Why is Julian Glover so miserable about imported trains?

A familiar gripe from an unexpected source. The Guardian’s Julian Glover, usually a sensible liberal voice in the wilderness, thinks it’s bad that the new Thameslink trains are to be Made in Germany rather than Made in Derby.*

There are two objections to make to his protectionist position. The obvious one is from the consumer perspective: why should already hard-pressed passengers and taxpayers have to pay more just so the trains can be made in Britain? Why should the interests of Bombardier and it’s workers be put above those of the passengers who have to squeeze into Thameslink trains for their daily commute?

The second objection is more interesting. The American economist David Friedman wrote this classic fable showing why restricting imports of Japanese cars would not be good for America:

Growing Hondas. There are two ways we can produce automobiles. We can build them in Detroit or we can grow them in Iowa. Everyone knows how we build automobiles. To grow automobiles, we begin by growing the raw material from which they are made – wheat. We put the wheat on ships and send the ships out into the Pacific. They come back with Hondas on them.

From our standpoint, “growing Hondas” is just as much a form of production – using American farm workers instead of American auto workers – as building them. What happens on the other side of the Pacific is irrelevant; the effect would be just the same for us if there really were a gigantic machine sitting somewhere between Hawaii and Japan turning wheat into automobiles. Tariffs are indeed a way of protecting American workers – from other American workers.

(I first came across this argument in Steven Landsburg’s excellent book The Armchair Economist. Read a review of the book by Monevator.com here.)

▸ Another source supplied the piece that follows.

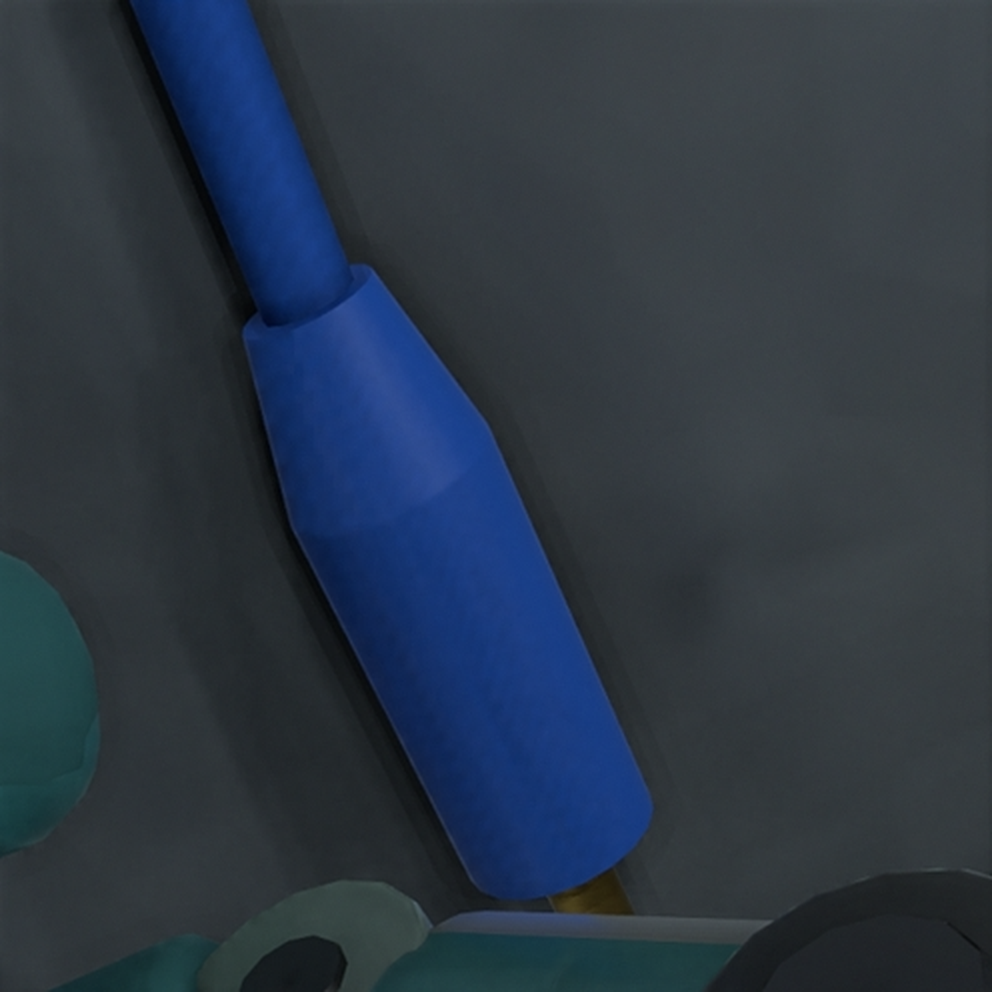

The argument is simple: in order to import German trains, we have to export something in return (it’s now too late to demand them as payment in kind for Germany’s reparations for World War I). In order to export goods or services to Germany, we have to produce them here – and so employ people to do that work.

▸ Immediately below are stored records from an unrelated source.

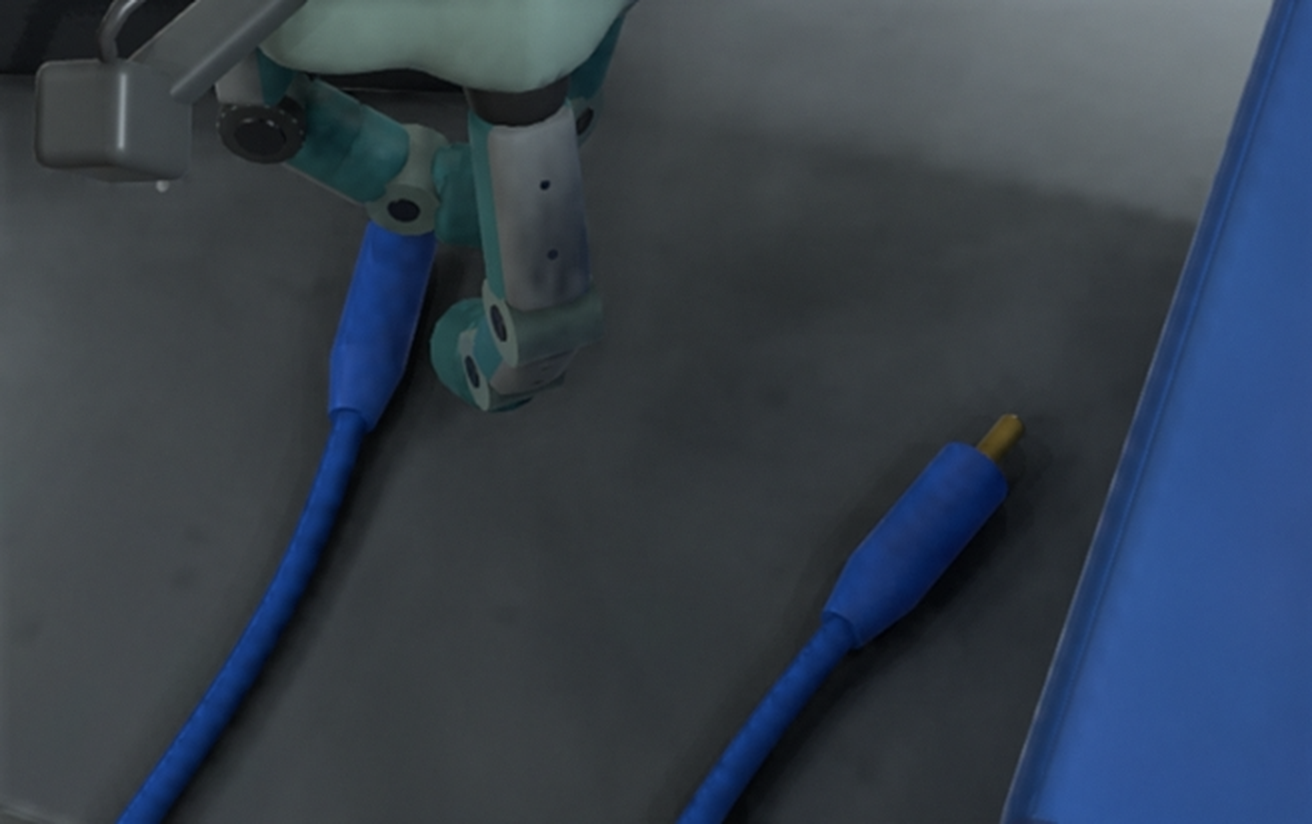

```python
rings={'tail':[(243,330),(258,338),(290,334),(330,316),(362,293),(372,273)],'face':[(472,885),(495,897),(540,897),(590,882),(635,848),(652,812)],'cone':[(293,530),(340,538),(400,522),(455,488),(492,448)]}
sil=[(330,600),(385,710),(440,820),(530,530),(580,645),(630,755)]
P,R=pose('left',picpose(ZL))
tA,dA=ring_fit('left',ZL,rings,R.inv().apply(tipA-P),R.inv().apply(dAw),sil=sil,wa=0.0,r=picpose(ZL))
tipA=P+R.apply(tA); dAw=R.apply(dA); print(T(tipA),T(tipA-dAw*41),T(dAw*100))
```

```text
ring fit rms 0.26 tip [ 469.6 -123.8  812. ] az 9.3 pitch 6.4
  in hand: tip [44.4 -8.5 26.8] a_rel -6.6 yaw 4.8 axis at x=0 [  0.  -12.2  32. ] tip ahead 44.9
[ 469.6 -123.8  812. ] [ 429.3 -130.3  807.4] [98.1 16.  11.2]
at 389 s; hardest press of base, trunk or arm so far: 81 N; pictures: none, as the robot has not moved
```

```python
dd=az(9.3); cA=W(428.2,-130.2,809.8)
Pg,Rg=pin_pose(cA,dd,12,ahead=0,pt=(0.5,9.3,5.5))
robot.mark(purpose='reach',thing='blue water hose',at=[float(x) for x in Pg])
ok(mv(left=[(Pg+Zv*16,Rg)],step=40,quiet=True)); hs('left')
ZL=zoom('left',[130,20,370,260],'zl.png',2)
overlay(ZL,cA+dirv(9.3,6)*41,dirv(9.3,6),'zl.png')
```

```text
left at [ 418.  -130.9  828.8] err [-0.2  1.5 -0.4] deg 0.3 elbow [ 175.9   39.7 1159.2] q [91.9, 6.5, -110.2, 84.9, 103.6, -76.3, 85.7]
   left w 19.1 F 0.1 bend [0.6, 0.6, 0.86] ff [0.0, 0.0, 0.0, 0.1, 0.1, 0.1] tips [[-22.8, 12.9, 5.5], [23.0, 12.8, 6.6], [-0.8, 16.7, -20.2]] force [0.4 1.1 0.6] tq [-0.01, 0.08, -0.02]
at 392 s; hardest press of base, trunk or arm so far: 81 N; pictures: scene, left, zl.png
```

Assuming that the entire £6 billion price tag of the Thameslink Programme is the cost of the trains (which it isn’t), there are plenty of ways Britain can “grow trains”. We can assemble them in Cowley and Sunderland: Britain exported £23 billion worth of motor vehicles last year. We can brew them in Tadcaster and distil them in Scotland: foreigners downed £5.6 billion worth of British beverages in 2010. We can even create trains in law firms and in film studios: Britain exported services worth £10.6 billion to Germany alone in 2010. We exported £159 billion worldwide. (Sources: Goods exports from HM Revenue & Customs, services exports from the Pink Book 2010, page 132.)

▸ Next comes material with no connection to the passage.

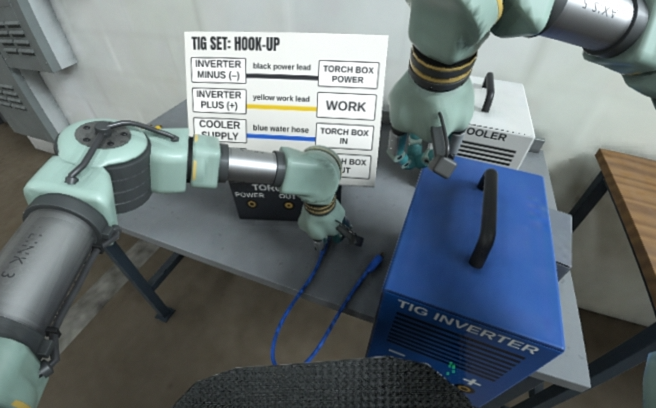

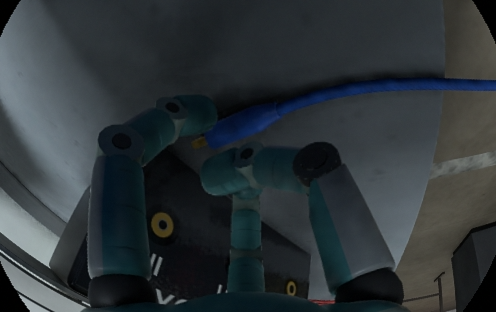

From our standpoint, “distilling and filming trains” is just as much a form of British production as building them in Derby. If the government decided to court popularity by insisting on the Thameslink trains being built in Britain they would create jobs (and profits) at Bombardier but destroy them in every industry that exports to Germany. And we would get worse value for our money. That would be reason to be miserable.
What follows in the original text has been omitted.